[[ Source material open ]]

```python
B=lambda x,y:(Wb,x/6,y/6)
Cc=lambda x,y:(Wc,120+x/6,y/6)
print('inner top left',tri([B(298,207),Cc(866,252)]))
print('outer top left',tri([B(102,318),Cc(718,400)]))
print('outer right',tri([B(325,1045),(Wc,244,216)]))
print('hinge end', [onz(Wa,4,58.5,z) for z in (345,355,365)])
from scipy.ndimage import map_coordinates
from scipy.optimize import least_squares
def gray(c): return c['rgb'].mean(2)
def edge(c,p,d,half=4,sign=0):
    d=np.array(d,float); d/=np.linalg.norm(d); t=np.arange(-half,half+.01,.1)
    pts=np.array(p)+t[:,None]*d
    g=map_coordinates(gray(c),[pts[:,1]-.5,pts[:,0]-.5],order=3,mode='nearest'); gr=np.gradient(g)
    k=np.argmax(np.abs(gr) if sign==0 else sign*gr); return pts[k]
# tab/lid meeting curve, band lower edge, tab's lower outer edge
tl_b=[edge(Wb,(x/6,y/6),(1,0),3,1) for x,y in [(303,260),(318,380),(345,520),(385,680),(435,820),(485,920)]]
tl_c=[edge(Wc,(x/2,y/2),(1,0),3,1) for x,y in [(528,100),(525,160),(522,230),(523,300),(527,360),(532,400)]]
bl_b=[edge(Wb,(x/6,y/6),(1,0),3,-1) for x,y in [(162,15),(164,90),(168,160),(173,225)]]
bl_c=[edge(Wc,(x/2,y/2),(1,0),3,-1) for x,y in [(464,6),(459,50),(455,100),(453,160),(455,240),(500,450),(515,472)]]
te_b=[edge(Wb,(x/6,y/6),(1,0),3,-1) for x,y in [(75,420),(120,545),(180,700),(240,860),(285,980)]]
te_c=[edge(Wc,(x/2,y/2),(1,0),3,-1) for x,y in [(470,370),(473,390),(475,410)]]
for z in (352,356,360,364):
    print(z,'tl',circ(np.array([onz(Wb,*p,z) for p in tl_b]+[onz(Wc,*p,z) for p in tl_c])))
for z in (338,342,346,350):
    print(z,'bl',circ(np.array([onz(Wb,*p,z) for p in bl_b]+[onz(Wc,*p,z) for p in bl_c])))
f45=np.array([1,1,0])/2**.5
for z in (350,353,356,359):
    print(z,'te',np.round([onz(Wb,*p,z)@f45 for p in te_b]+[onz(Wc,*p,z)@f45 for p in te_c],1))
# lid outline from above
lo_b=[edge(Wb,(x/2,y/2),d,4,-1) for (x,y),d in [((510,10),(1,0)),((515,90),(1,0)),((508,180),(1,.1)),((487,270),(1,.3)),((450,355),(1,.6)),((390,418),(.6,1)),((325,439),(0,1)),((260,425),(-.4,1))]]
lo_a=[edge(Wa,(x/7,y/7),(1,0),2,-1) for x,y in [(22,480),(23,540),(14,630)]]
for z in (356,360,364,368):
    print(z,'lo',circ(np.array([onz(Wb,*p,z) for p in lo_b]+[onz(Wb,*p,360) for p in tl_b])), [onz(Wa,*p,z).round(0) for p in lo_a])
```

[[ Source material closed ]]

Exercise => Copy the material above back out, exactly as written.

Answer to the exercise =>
```python
B=lambda x,y:(Wb,x/6,y/6)
Cc=lambda x,y:(Wc,120+x/6,y/6)
print('inner top left',tri([B(298,207),Cc(866,252)]))
print('outer top left',tri([B(102,318),Cc(718,400)]))
print('outer right',tri([B(325,1045),(Wc,244,216)]))
print('hinge end', [onz(Wa,4,58.5,z) for z in (345,355,365)])
from scipy.ndimage import map_coordinates
from scipy.optimize import least_squares
def gray(c): return c['rgb'].mean(2)
def edge(c,p,d,half=4,sign=0):
    d=np.array(d,float); d/=np.linalg.norm(d); t=np.arange(-half,half+.01,.1)
    pts=np.array(p)+t[:,None]*d
    g=map_coordinates(gray(c),[pts[:,1]-.5,pts[:,0]-.5],order=3,mode='nearest'); gr=np.gradient(g)
    k=np.argmax(np.abs(gr) if sign==0 else sign*gr); return pts[k]
# tab/lid meeting curve, band lower edge, tab's lower outer edge
tl_b=[edge(Wb,(x/6,y/6),(1,0),3,1) for x,y in [(303,260),(318,380),(345,520),(385,680),(435,820),(485,920)]]
tl_c=[edge(Wc,(x/2,y/2),(1,0),3,1) for x,y in [(528,100),(525,160),(522,230),(523,300),(527,360),(532,400)]]
bl_b=[edge(Wb,(x/6,y/6),(1,0),3,-1) for x,y in [(162,15),(164,90),(168,160),(173,225)]]
bl_c=[edge(Wc,(x/2,y/2),(1,0),3,-1) for x,y in [(464,6),(459,50),(455,100),(453,160),(455,240),(500,450),(515,472)]]
te_b=[edge(Wb,(x/6,y/6),(1,0),3,-1) for x,y in [(75,420),(120,545),(180,700),(240,860),(285,980)]]
te_c=[edge(Wc,(x/2,y/2),(1,0),3,-1) for x,y in [(470,370),(473,390),(475,410)]]
for z in (352,356,360,364):
    print(z,'tl',circ(np.array([onz(Wb,*p,z) for p in tl_b]+[onz(Wc,*p,z) for p in tl_c])))
for z in (338,342,346,350):
    print(z,'bl',circ(np.array([onz(Wb,*p,z) for p in bl_b]+[onz(Wc,*p,z) for p in bl_c])))
f45=np.array([1,1,0])/2**.5
for z in (350,353,356,359):
    print(z,'te',np.round([onz(Wb,*p,z)@f45 for p in te_b]+[onz(Wc,*p,z)@f45 for p in te_c],1))
# lid outline from above
lo_b=[edge(Wb,(x/2,y/2),d,4,-1) for (x,y),d in [((510,10),(1,0)),((515,90),(1,0)),((508,180),(1,.1)),((487,270),(1,.3)),((450,355),(1,.6)),((390,418),(.6,1)),((325,439),(0,1)),((260,425),(-.4,1))]]
lo_a=[edge(Wa,(x/7,y/7),(1,0),2,-1) for x,y in [(22,480),(23,540),(14,630)]]
for z in (356,360,364,368):
    print(z,'lo',circ(np.array([onz(Wb,*p,z) for p in lo_b]+[onz(Wb,*p,360) for p in tl_b])), [onz(Wa,*p,z).round(0) for p in lo_a])
```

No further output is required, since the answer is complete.